For these reasons, the number of studies based on ML for longitudinal biomedical data are expected to continue to grow. However, given the current challenges and limitations, we highlight two major directions for future research: (i) the construction of robust models, therefore well-generalisable and not affected by bias, and (ii) explainable machine learning for multifactorial longitudinal data.

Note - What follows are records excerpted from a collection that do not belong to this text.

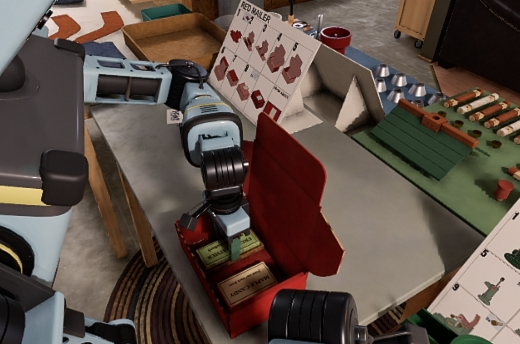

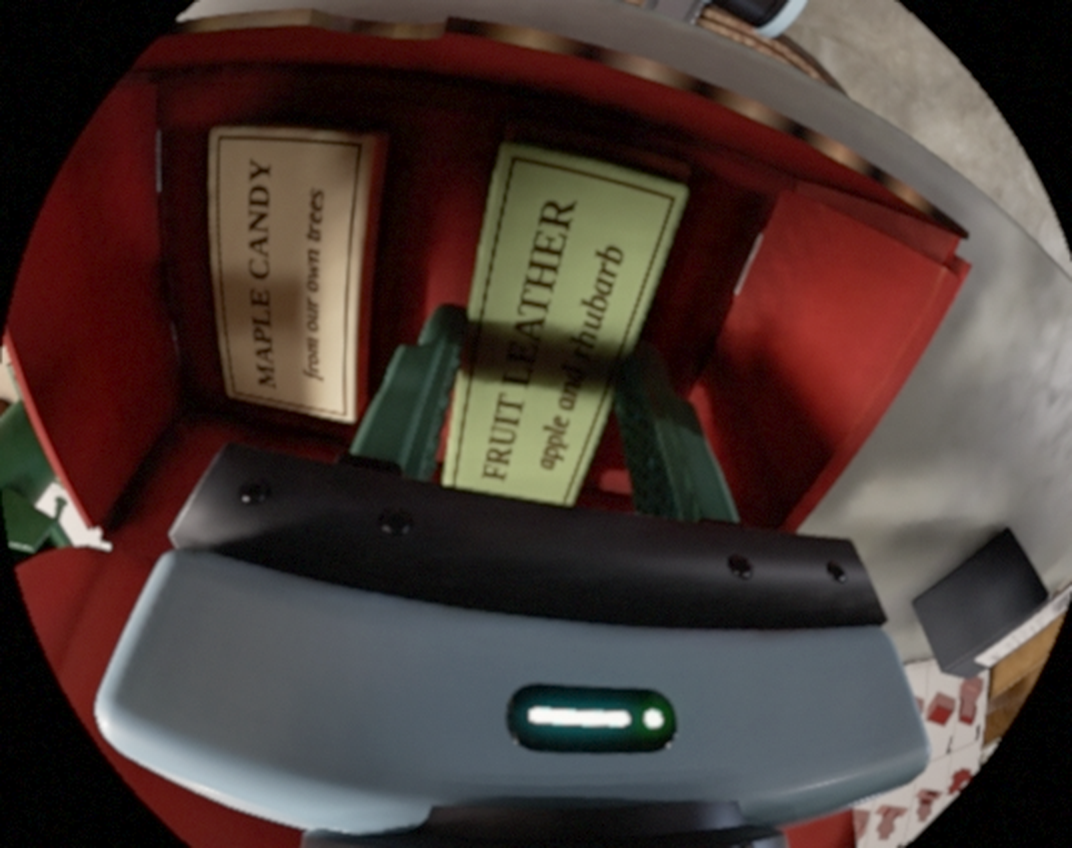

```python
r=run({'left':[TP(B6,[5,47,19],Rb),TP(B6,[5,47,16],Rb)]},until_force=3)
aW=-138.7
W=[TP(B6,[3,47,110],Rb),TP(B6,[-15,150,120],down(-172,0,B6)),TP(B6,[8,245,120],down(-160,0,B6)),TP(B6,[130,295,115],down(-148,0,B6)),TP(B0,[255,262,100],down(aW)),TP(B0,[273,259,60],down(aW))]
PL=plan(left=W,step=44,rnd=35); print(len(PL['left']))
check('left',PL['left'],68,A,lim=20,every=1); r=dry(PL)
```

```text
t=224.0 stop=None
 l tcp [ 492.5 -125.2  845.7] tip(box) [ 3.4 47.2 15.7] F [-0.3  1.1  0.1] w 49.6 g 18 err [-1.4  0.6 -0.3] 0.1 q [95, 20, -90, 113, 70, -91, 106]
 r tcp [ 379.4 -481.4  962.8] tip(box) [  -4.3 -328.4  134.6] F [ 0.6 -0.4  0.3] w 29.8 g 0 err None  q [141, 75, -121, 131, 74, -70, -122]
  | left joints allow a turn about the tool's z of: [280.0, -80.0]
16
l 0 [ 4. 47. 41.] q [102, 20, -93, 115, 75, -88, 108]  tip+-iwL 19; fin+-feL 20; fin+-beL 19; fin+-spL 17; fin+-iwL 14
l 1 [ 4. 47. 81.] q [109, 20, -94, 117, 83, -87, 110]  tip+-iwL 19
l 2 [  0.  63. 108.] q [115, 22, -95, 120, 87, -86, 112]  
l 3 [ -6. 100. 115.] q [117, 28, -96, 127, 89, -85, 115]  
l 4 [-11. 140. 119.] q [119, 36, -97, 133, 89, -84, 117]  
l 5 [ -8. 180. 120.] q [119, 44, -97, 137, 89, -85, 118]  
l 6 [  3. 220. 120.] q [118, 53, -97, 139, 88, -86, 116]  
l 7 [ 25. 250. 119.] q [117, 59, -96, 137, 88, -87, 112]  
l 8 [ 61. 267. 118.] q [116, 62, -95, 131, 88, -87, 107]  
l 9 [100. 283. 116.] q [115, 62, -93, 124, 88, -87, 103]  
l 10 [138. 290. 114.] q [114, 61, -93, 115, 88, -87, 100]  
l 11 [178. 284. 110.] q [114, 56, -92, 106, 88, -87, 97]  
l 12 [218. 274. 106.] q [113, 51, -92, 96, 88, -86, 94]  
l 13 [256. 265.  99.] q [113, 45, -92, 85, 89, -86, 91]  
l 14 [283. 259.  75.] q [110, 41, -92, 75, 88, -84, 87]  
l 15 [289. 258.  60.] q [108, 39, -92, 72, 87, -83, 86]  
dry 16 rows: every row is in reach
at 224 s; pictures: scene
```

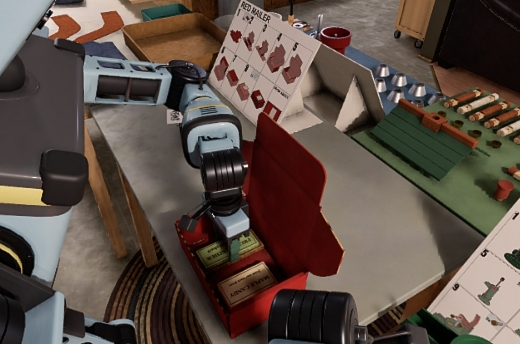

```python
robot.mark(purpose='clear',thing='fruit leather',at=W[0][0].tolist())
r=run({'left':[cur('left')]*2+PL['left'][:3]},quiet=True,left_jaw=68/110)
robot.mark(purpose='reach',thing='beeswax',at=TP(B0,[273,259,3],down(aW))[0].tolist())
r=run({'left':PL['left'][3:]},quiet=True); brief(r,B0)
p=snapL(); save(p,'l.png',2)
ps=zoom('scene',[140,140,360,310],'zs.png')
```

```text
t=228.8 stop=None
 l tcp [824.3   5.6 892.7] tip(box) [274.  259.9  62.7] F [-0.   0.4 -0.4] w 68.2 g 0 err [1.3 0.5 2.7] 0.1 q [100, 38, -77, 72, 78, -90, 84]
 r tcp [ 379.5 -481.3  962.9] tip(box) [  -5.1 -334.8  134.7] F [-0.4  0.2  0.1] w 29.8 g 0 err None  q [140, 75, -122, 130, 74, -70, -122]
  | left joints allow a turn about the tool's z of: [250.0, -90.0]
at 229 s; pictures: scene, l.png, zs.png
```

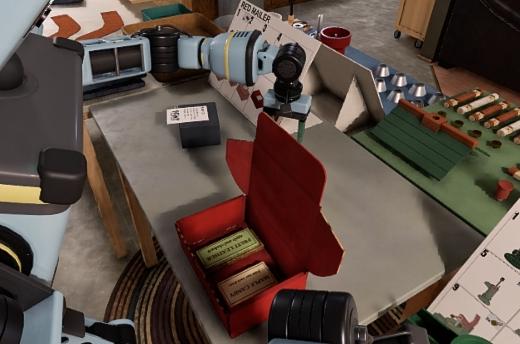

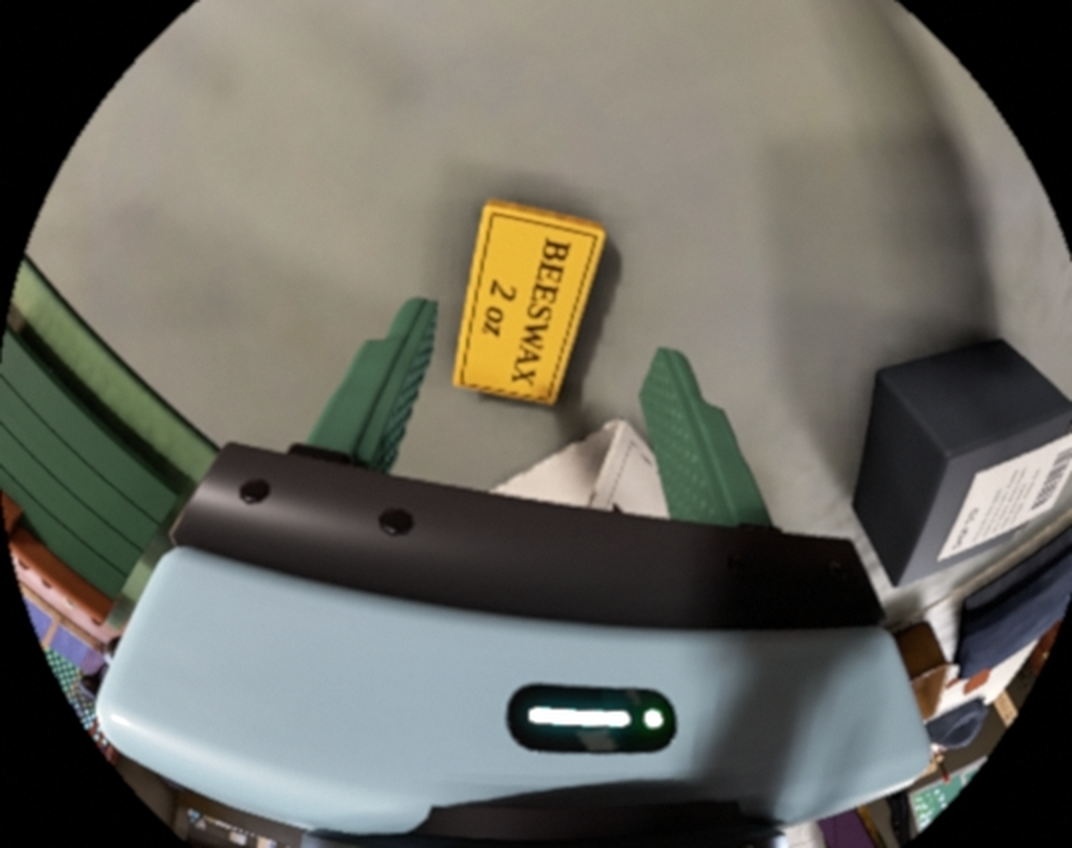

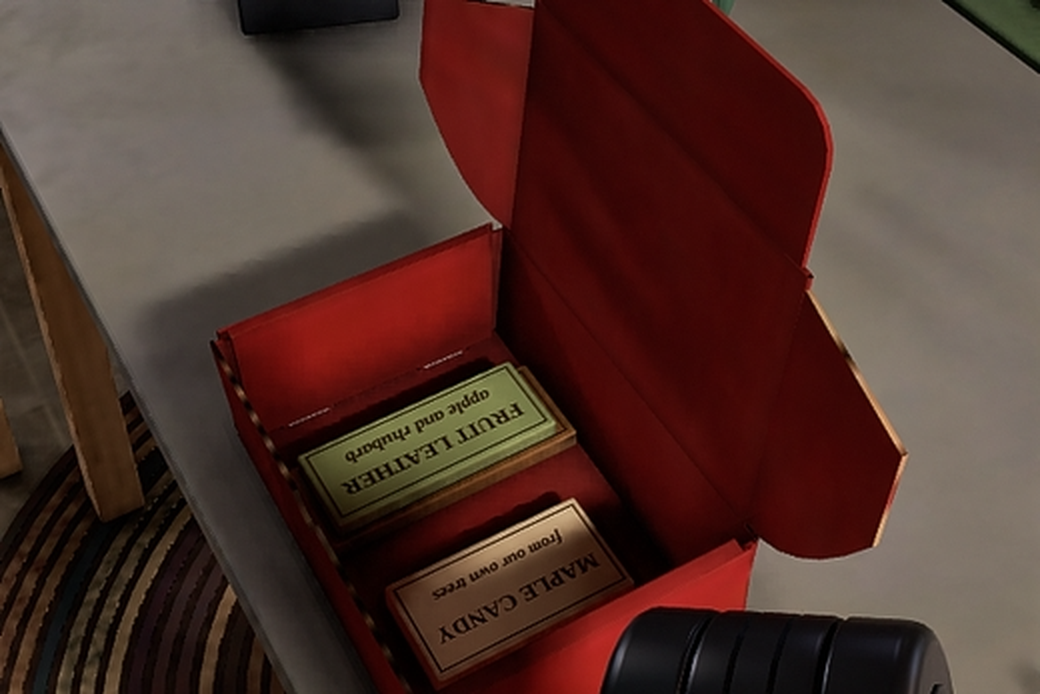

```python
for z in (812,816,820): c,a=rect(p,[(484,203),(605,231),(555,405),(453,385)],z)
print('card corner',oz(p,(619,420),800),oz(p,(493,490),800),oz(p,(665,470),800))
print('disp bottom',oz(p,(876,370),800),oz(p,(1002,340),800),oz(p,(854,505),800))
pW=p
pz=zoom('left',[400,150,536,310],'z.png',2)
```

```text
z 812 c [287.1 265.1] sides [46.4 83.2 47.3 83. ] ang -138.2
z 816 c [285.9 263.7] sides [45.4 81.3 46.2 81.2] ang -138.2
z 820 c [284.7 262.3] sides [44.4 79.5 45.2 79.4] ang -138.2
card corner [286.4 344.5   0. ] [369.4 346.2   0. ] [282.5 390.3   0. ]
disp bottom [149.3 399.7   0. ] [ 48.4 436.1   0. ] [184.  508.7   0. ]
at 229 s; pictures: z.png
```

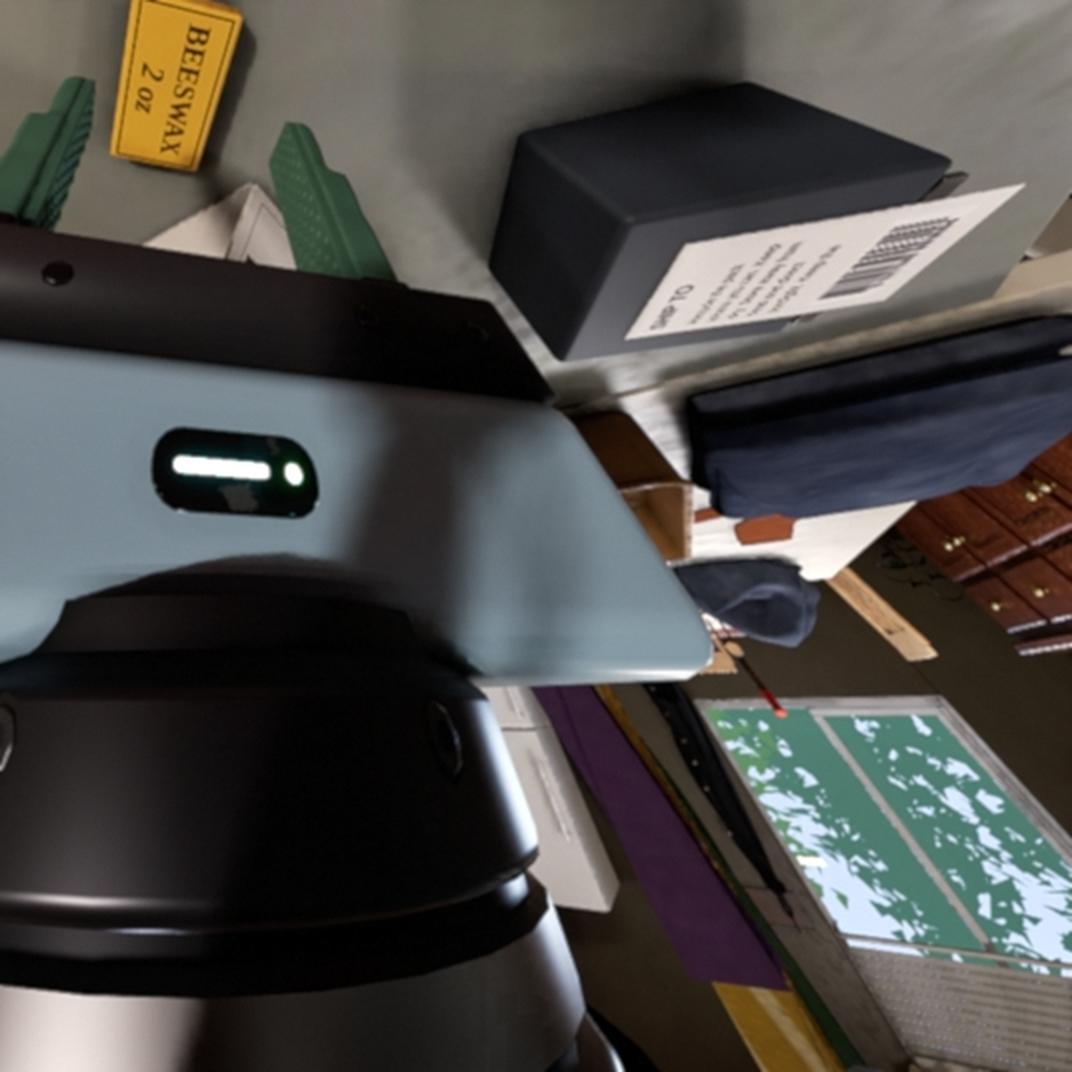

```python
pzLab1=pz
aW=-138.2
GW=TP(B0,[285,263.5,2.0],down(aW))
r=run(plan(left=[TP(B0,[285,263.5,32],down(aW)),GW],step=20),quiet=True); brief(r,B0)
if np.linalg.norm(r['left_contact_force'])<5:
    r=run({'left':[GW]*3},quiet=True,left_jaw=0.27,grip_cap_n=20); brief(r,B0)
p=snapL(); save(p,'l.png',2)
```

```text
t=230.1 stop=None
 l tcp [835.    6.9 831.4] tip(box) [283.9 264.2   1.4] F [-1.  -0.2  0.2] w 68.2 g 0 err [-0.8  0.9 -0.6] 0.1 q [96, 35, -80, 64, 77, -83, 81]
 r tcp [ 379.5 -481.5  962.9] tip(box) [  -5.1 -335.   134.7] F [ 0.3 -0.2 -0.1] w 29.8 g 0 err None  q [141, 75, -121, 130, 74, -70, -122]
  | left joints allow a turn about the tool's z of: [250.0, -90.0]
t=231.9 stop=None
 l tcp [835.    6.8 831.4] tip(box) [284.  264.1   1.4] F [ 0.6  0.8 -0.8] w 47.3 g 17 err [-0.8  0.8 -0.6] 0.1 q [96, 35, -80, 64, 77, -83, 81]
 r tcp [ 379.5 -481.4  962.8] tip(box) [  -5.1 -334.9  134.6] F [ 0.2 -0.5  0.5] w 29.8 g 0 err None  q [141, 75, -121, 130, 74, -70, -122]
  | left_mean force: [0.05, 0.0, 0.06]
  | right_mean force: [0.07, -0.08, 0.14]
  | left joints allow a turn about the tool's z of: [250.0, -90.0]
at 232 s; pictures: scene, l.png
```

Regarding the first, it is important to focus on building ad hoc models adapted to real world data, by addressing noisy and missing values, and by implementing solutions for the problem of class imbalance. More generally, it is necessary to conduct new longitudinal models in line with current guidelines and recommendations (de Hond et al. 2022). Regarding the second direction, researchers should develop explainable ML models for longitudinal data that enable clinicians to understand better the predicted health and disease trajectories (Arrieta et al. 2020; Adadi and Berrada 2018). In addition, for ML models to be implemented in clinics, their acceptance and trust must involve not only the healthcare community, but also patients and the entire population that will interact with the ML tools (Asan et al. 2020; Banerjee et al. 2022).

4.3 Conclusions

This article is intended as a unique resource to guide data scientists and clinical researchers working in the field of ML-focused longitudinal studies. The review comprises a detailed presentation and critical analysis of the available algorithms. Researchers can use these technical presentations to understand the whole workflow and the different options for building longitudinal ML models, and to determine the best ML implementation and strategy for their use case given the strengths and limitations of the different machine and deep learning algorithms. Furthermore, the paper lists in great detail a wide range of applications in medicine, such as in cardiology, neurology, mental health and emergency medicine. This shows great promise for future applications, and provides insights into approaches that can be pursued in other domains to design, develop and evaluate ML-driven clinical tools that can be used by clinicians to better assess and anticipate specific patient trajectories and outcomes. Building on the achievements reviewed in this paper, and with the increasing availability of large-scale longitudinal cohorts from real-world clinical registries, we except the field to continue to grow in the years to come, both technically (e.g., explainable longitudinal ML) and clinically to improve healthcare delivery and medicine outcomes in the age of personalised medicine.